To the politicians in London and Paris, the interests of a new world order were not to be served stirring up the Balkan stew. There were too many unresolved ethnic grievances that could be incitements to bloodshed -- in Kosovo, Albania, Macedonia, Bulgaria, Greece, Turkey, Hungary and Romania.

There is no melting pot in Southwestern Europe. People are born to hate and raised to remember. No incident is too small to forget.

With respect to Bosnia, every peace-making entity involved operated at its lowest common denominator. The U.S. was fragmented. NATO had never before been called upon to do anything militarily overt. The United States wanted to do the right thing, but couldn't figure out what that was. England and France were determined not to do more than operate a glorified Salvation Army mission. Russia, the historic protector of the Serbs, suffered from an international inferiority complex.
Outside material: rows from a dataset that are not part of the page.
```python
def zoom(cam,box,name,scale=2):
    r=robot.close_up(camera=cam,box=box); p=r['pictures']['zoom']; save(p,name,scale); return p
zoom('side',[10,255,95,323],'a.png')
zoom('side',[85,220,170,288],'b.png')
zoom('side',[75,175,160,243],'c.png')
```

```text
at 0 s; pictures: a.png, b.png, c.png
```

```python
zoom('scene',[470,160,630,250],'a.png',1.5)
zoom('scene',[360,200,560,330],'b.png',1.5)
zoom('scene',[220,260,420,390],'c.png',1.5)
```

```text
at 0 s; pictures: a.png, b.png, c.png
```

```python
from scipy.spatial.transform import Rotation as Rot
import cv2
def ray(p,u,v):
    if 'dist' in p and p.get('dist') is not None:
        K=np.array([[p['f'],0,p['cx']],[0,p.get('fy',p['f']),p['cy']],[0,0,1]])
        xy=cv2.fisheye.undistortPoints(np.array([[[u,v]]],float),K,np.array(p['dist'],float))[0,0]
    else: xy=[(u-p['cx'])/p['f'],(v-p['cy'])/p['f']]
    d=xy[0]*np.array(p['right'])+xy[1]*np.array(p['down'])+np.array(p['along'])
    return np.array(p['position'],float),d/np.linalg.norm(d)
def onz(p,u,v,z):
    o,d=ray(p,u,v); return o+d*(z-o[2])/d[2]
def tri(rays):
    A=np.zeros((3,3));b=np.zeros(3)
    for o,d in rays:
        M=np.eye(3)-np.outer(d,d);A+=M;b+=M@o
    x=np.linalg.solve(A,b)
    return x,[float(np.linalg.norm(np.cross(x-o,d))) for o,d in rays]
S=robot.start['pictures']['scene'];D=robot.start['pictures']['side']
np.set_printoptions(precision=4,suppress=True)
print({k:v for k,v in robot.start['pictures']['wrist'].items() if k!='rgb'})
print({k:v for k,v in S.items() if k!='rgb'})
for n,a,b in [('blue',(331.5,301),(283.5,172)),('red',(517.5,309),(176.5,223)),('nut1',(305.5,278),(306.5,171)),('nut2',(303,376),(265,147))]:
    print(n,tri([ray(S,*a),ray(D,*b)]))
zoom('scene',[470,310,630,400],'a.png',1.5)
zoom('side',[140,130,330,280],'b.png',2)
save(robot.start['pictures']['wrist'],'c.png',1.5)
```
Not every evil in the world can be neatly or quickly corrected. There are some tragedies -- Rwanda and Bosnia, for example -- that are beyond the capacity of even the brave and the bold to resolve. Today the brave and the bold are harder to find -- just as they were between the two Great Wars.

The United States now realizes that it is fruitless to urge NATO to continue air strikes where the design of the mission is to inflict as little damage as possible. One of NATO's most robust attacks on a runway produced a hole about as big as a typical New York City pothole. It is fruitless to pretend to be assisting the cause when the general in command, Sir MIchael "Second Hand" Rose, is determined to do nothing and anxiously awaits his recall.

The United States now begins to close this sad chapter. We will throw in with England and France. We will say NATO is as one again. We will go to Gen. Ratko Mladic and the other thugs and say let's make a deal. We will tell the Bosnians that they had better be ready to become a Liechtenstein or an Andorra or else Sarajevo, Gorazde and Srebrenica will become the next Bihac.

As we approach the Christmas season, we can recall Neville Chamberlain's comforting words that we will achieve "peace in our time."

~Tom Eagleton is a former U.S. senator from Missouri and a columnist for the Pulitzer Publishing Co.